Va in scena domani al Guido Angelini un derby dal sapore antico. Da sempre quello con il biancorossi è il secondo derby per importanza e rivalità per la tifoseria teatina. Sarà perché le due città sono simili, sarà perché la storia delle due squadre è simile e forse simili sono anche le due tifoserie.

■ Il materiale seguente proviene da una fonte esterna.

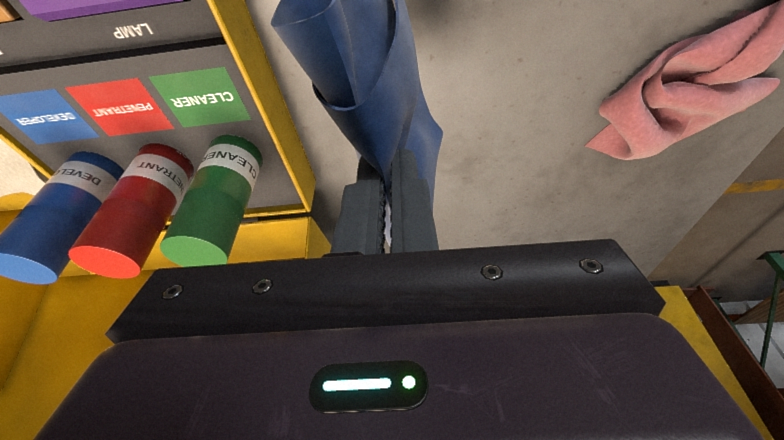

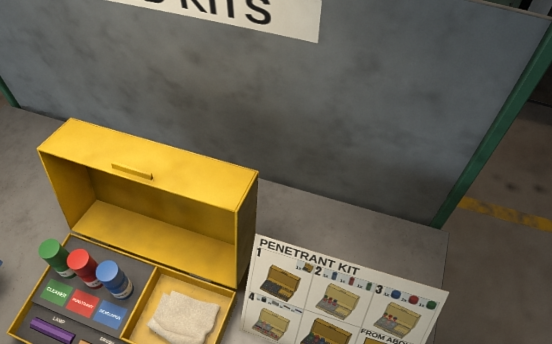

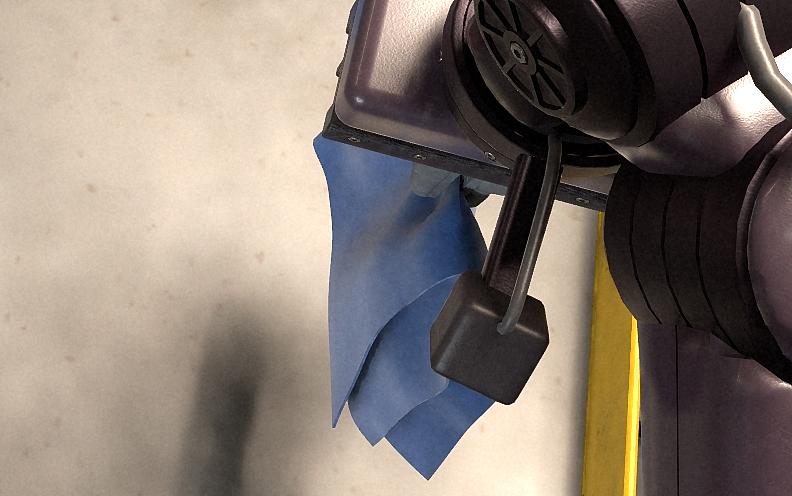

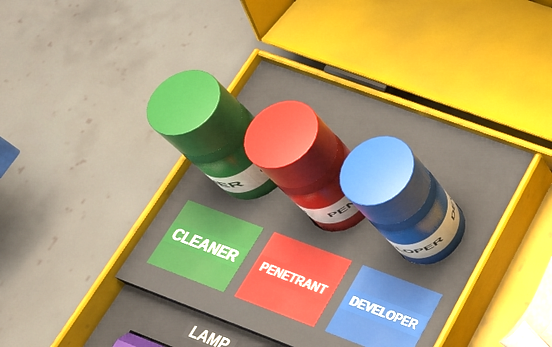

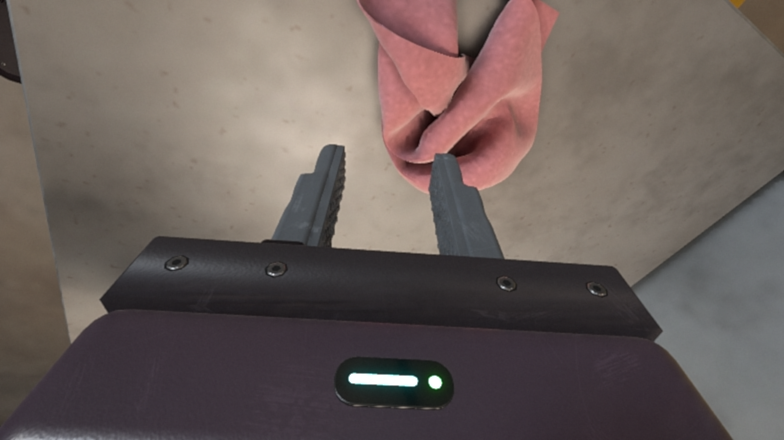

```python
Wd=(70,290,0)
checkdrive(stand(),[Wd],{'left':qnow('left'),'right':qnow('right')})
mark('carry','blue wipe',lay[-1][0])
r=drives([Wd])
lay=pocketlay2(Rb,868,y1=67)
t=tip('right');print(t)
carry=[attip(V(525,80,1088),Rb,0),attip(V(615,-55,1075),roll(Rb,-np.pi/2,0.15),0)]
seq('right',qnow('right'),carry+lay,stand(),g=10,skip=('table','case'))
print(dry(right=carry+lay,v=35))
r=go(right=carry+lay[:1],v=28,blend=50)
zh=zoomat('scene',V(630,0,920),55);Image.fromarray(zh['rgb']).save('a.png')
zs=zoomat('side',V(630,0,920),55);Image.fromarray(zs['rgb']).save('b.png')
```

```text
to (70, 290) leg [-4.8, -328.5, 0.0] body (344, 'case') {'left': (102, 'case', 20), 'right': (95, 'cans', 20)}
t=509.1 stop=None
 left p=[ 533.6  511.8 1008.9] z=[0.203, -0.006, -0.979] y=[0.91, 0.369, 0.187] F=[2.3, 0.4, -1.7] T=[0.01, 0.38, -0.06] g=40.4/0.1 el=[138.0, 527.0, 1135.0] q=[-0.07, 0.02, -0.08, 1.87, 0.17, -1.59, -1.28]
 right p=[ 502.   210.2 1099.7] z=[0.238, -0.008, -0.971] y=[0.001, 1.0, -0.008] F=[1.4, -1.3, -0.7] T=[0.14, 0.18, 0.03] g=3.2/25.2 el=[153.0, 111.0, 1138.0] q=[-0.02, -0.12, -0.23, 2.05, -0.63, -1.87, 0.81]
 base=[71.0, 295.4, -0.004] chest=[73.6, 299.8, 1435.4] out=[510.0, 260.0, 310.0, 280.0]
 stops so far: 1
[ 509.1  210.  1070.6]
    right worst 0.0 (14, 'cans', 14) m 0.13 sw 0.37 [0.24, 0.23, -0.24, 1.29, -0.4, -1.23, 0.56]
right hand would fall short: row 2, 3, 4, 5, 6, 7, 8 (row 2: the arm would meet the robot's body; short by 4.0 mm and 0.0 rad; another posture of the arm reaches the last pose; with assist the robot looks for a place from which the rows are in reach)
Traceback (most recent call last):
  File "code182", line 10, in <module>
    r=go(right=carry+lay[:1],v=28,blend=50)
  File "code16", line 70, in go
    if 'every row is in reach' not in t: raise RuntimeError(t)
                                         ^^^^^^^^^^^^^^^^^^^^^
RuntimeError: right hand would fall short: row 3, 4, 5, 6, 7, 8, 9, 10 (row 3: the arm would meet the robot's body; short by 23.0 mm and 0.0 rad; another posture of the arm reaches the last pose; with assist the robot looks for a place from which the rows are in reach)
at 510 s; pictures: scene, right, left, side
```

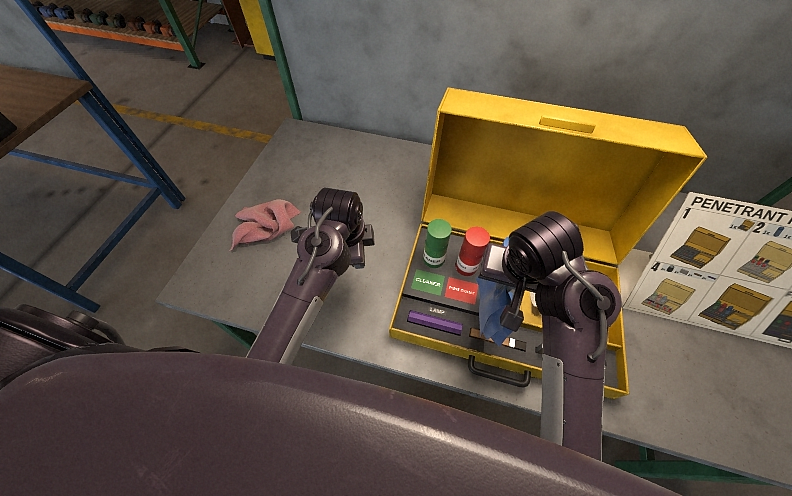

Ricordi indelebili di trasferte nel catino del vecchio comunale, dei cortei, degli sfottò e l’indimenticabile spareggio promozione che vide trionfare il Chieti di Gabriele Morganti in un Guido Angelini gremito all’inverosimile.
Una grande rivalità tra le due curve che però si stimano e si rispettano da sempre perché non si sono mai piegate alle “mode e schiavitù” a differenza di altre tifoserie della nostra regione.
Ma domani sarà l’ennesimo derby grigio. Sarà una domenica come tante di questo grigio campionato. Sarà un partita con la curva ospiti vuota per un derby storico e affascinante ormai cancellato dalle istituzioni.
La curva Volpi entrerà dopo dieci minuti in segno di protesta per una restrizione che ormai non ha più modo di esistere che penalizza solo il tifoso, le società e lo spettacolo.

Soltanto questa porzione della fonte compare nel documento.